Under the Sublease, iBio CDMO is required to pay base rent at an annual rate of $2,100,000, paid in equal quarterly installments on the first day of each February, May, August and November. The base rent is subject to increase annually in accordance with increases in the Consumer Price Index. The base rent under the Sublandlord’s ground lease for the property is subject to adjustment, based on an appraisal of the property, in 2030 and upon any extension of the ground lease. The base rent under the Sublease will be increased by any increase in the base rent under the ground lease as a result of such adjustments. In addition to the base rent, iBio CDMO is required to pay, for each calendar year during the term, a portion of the total gross sales for products manufactured or processed at the facility, equal to 7% of the first $5,000,000 of gross sales, 6% of gross sales between $5,000,001 and $25,000,000, 5% of gross sales between $25,000,001 and $50,000,000, 4% of gross sales between $50,000,001 and $100,000,000, and 3% of gross sales between $100,000,001 and $500,000,000. However, if for any calendar year period from January 1, 2018 through December 31, 2019, iBio CDMO’s applicable gross sales are less than $5,000,000, or for any calendar year period from and after January 1, 2020, its applicable gross sales are less than $10,000,000, then iBio CDMO is required to pay the amount that would have been payable if it had achieved such minimum gross sales and shall pay no less than the applicable percentage for the minimum gross sales for each subsequent calendar year. iBio CDMO is responsible for all costs and expenses in connection with the ownership, management, operation, replacement, maintenance and repair of the property under the Sublease.

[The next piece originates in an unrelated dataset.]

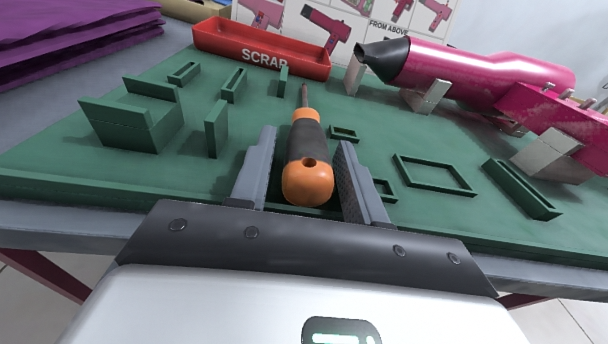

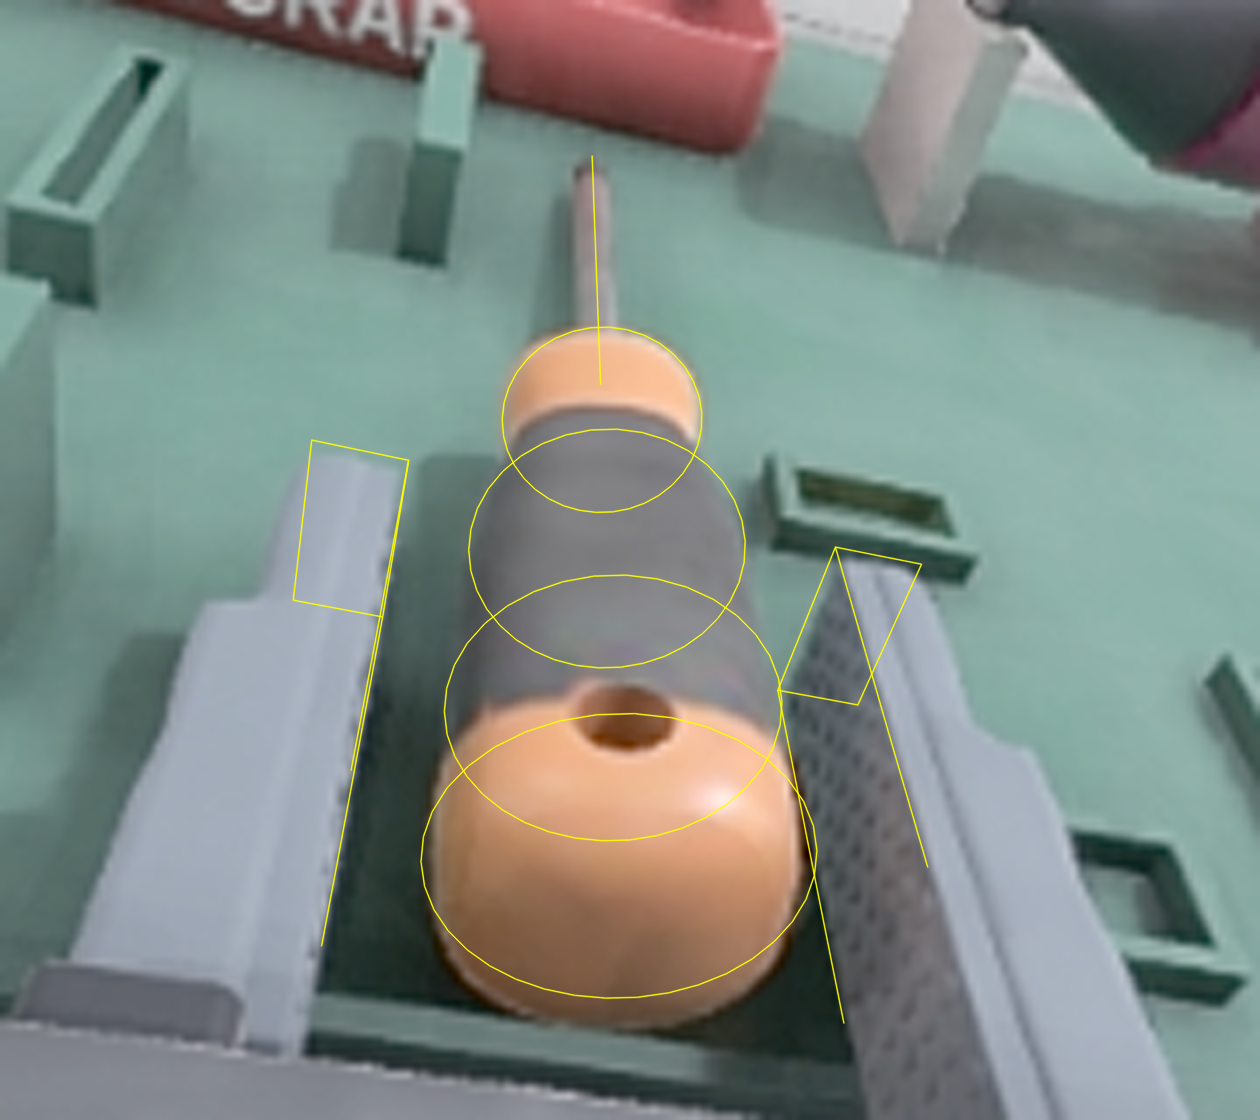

General and administrative expenses related to the Sublease were approximately $1,051,000 and $852,000 for 2019 and 2018, respectively. Interest expense incurred under the capital lease obligation amounted to $1,900,000 and $1,915,000 for 2019 and 2018, respectively.

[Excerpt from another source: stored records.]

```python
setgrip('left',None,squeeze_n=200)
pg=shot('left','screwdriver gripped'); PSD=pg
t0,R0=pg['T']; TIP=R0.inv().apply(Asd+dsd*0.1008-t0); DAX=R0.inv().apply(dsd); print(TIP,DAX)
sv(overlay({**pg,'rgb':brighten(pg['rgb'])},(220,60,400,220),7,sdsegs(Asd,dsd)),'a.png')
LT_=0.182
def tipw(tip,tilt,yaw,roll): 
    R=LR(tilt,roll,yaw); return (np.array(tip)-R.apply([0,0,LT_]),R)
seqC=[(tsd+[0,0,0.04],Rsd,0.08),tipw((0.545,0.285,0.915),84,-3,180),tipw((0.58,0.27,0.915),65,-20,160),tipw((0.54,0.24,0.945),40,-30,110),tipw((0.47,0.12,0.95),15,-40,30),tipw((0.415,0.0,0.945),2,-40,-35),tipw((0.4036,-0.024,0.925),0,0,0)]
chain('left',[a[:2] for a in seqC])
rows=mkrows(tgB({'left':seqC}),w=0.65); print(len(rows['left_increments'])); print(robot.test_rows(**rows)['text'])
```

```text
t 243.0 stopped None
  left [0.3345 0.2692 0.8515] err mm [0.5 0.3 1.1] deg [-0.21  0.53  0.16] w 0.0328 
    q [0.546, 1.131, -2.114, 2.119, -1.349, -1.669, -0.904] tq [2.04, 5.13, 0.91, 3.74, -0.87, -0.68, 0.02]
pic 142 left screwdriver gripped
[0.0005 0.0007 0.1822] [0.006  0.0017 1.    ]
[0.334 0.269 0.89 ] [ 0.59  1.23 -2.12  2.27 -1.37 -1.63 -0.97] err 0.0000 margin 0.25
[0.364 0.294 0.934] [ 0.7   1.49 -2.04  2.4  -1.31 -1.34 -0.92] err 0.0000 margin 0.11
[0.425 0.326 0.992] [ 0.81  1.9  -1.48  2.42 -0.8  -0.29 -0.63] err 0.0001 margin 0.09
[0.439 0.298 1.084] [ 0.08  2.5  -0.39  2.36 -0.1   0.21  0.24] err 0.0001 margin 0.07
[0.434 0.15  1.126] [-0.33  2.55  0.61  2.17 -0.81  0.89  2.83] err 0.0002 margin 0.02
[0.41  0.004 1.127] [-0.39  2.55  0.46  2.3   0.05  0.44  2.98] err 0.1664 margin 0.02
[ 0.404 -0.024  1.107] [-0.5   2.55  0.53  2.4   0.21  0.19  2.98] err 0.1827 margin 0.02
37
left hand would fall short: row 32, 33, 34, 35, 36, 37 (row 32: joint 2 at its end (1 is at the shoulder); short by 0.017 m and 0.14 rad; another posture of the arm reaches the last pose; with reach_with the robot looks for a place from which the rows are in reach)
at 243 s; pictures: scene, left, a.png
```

Director Consulting Agreement
Effective as of May 1, 2019, the Company entered into a Statement of Work (the “May 1 2019 SOW”) pursuant to a Consulting Agreement, dated as of February 20, 2019, between the Company and i.e.Advising, LLC (the “Consultant”). Mr. Isett is the Managing Director and sole owner of the Consultant. The Consultant has been retained by the Company as a strategy and management consultant, with services to be provided pursuant to statements of work that may be entered into between the Company and Consultant from time to time. The May 1, 2019 SOW has a term from May 1, 2019 to August 31, 2019. The May 1 2019 SOW was amended to extend the term to October 31, 2019. The engagement under the May 1, 2019 SOW is being conducted on a retainer basis for Mr. Isett, as the primary engagement resource, at a rate of $40,000 per month, and on a time and materials basis for all other engagement resources provided by Consultant, which are billable at the rate of $85.00 to $450 per hour. Consulting expenses totaled $168,348 in 2019. The Consultant and the Company entered into an additional Statement of Work on December 1, 2019, which provides that the Consultant is entitled to a bonus of 3% to 4.5% of the transaction value if the Company or any of its assets are sold during the term of the Statement of Work, which ends on December 31, 2020 (together with the May 1 2019 SOW, the “SOWs”).
On April 1, 2019, the Company appointed Mr. Isett to its Board of Directors.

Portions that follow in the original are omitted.